In the case of the former governor of New York, Spitzer, and the former IRS commissioner and American Red Cross CEO, Everson, it is amazing how the righteous have fallen. The issue is not their sexual exploits that got them tossed from their respective Ivory Towers. It is how they skewered charities and roasted them over the hot coals of negative media attention.

They were smug, arrogant and held opinions based on very little real meat. Use one headline to grab another, seemed to be the method of bludgeoning the sector into semi-submission. It’s the arrogant intolerance department where Zerbe fits in. His work with the Senate Finance Committee helped to paint charity executives as bad guys. Now he’s cashing in by opening a Washington, D.C., office of Alliant Group, an organization that helps clients work the tax code to their own advantage.

While New York state’s attorney general, Spitzer attempted to force Sarbanes-Oxley type regulations on even the smallest charities. He demanded transparency and wanted expensive opinion letters from accountants on charities with revenue of as little as $40,000. Eventually, he relented and the number went to $100,000. Thankfully, it never passed.

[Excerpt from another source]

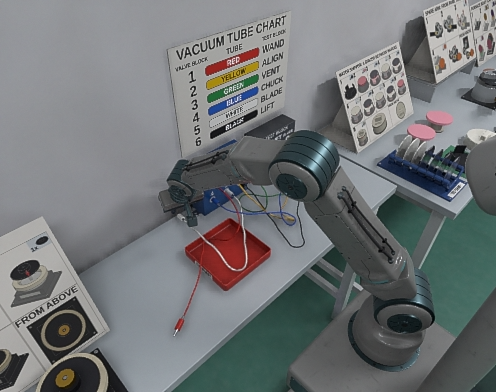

Of course, those who opposed him were subjected to threats and accusations that they had something to hide. Come to think of it, an audit of a charity with revenue of $100,000 in New York would cost between $5,000 and $8,000, basically what Spitzer reportedly paid a young hooker for one night in Washington, D.C. He reportedly spent $80,000 on his personal “youth charities” during the eight months previous to being caught. That’s more than a nonprofit CEO gets paid in organizations with revenue of less than $1 million, according to the latest salary data in the 2008 NPT Salary Survey.

It was Spitzer’s shuffling of money through multiple accounts — an attempt at being opaque — that got the IRS looking at him and brought him down.

We all know Everson’s story. He was fired for having an affair with a chapter executive who is reportedly pregnant as a result. He had spent the better part of the previous several years scolding sector executives about their behaviors and what they did during business hours. When he was tossed to the curb, the organization he was running had a deficit of roughly $200 million, a rounding error that is just $7 million less than the total public support reported during 2007 by the Planned Parenthood Federation.

Zerbe had been Sen. Charles Grassley’s (R-Iowa) personal pitbull. Known for his rambling verbal assaults on the sector and donors who use donor-advised funds, he’s now cashing in on making best use of the laws he helped to craft. It’s not illegal, but it should be. There should be at least a couple of years between writing the laws and helping the well heeled work their way through the system.

The point is that the vitriolic nature of the intercourse between some regulators and the sector was not productive. Often sector executives believed they had to play ball with regulators to prevent broader regulation. It turns out the mighty had clay feet or possibly other motives. There is nothing wrong with regulation. It’s admirable that sector leaders have picked up the challenge of self-regulation and tighter operating standards.